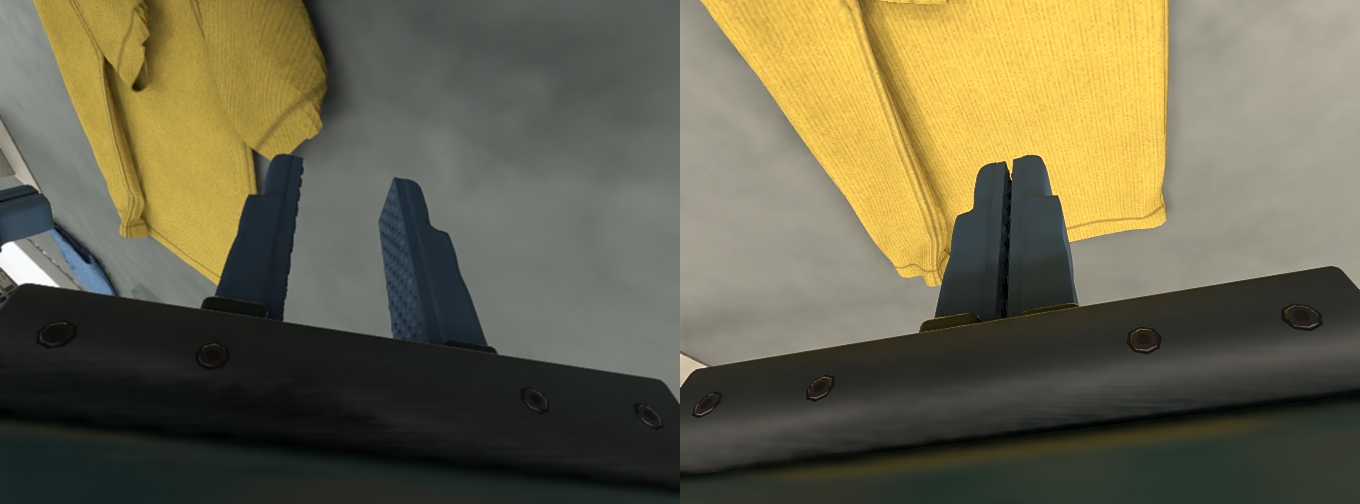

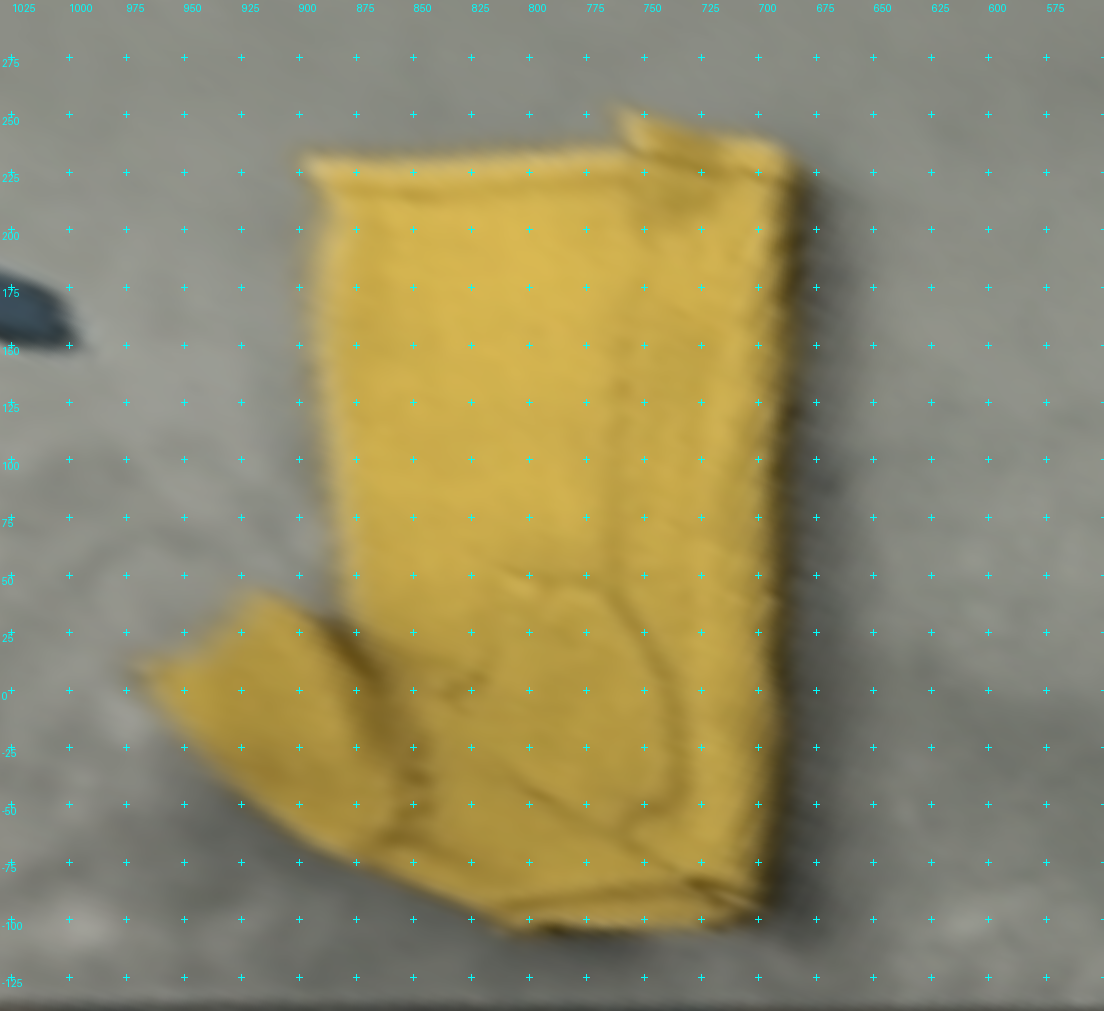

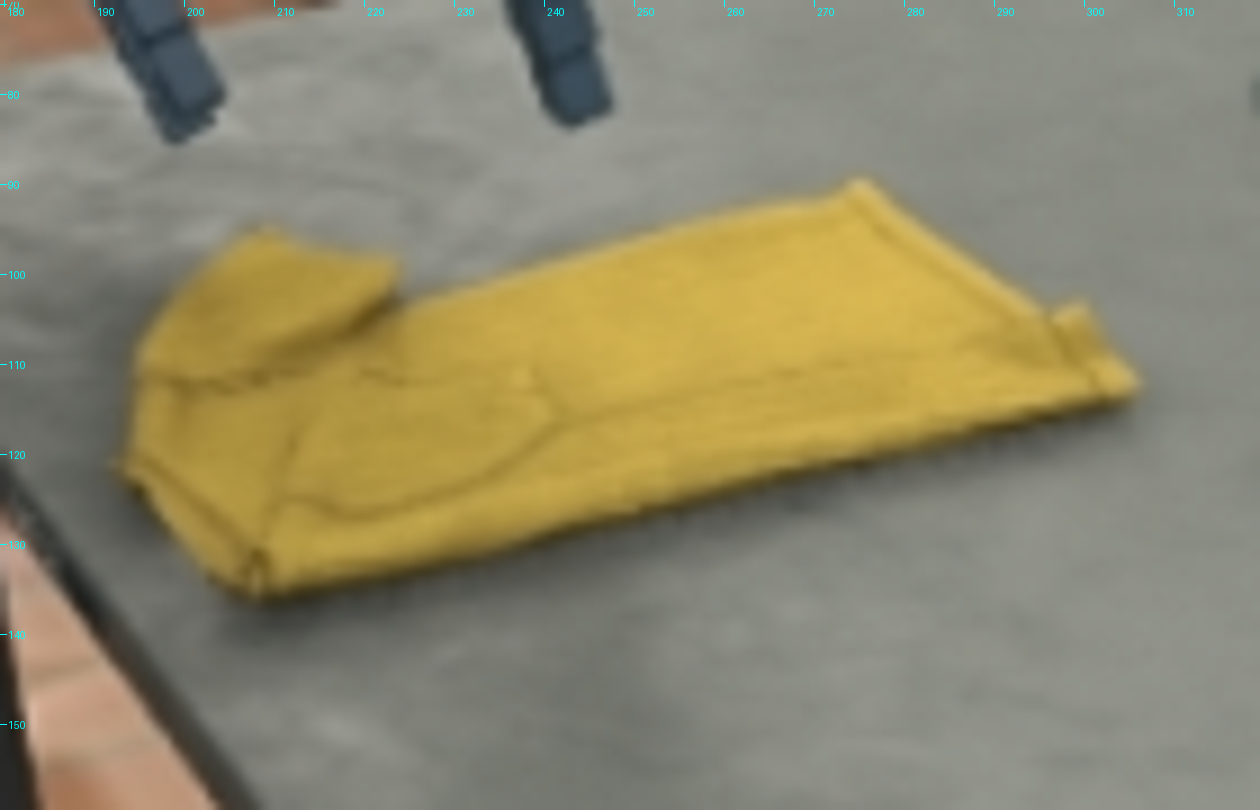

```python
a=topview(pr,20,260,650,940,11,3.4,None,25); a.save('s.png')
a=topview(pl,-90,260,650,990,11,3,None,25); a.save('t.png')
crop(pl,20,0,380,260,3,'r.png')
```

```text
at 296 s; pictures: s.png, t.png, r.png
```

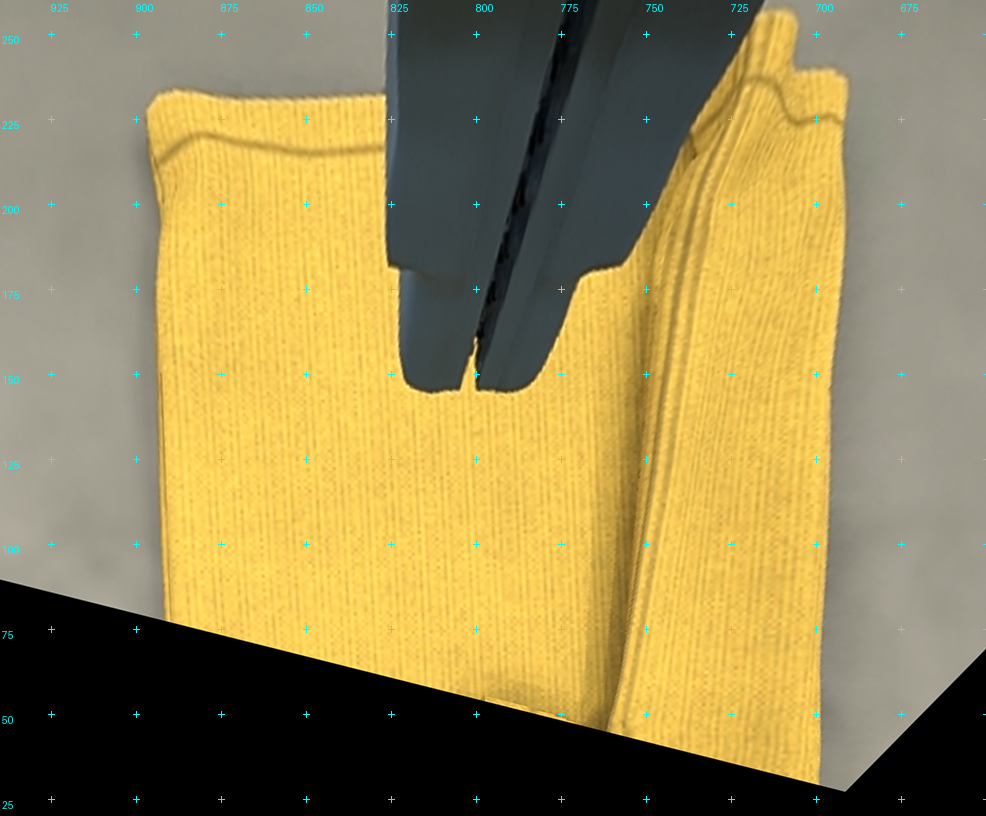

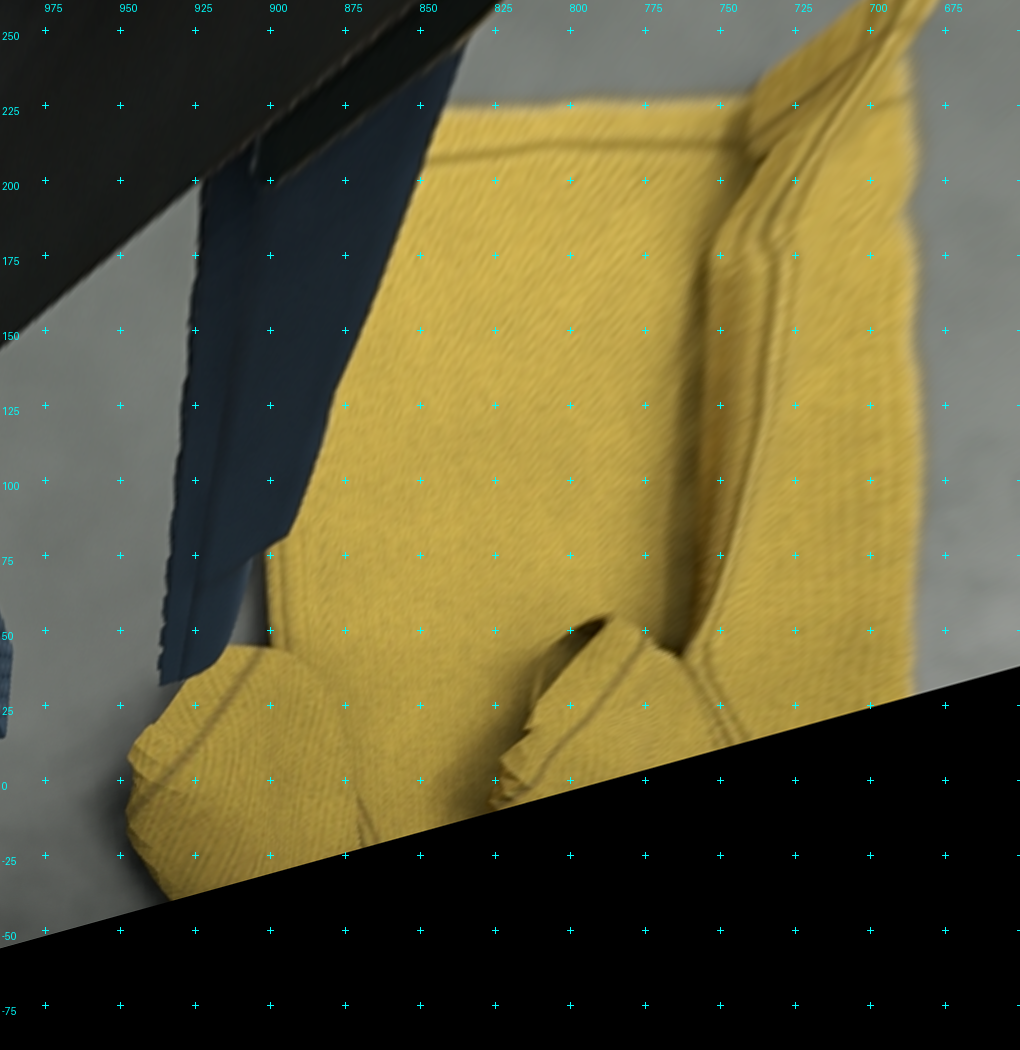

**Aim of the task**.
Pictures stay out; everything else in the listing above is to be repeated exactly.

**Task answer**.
```python
a=topview(pr,20,260,650,940,11,3.4,None,25); a.save('s.png')
a=topview(pl,-90,260,650,990,11,3,None,25); a.save('t.png')
crop(pl,20,0,380,260,3,'r.png')
```

```text
at 296 s; pictures: s.png, t.png, r.png
```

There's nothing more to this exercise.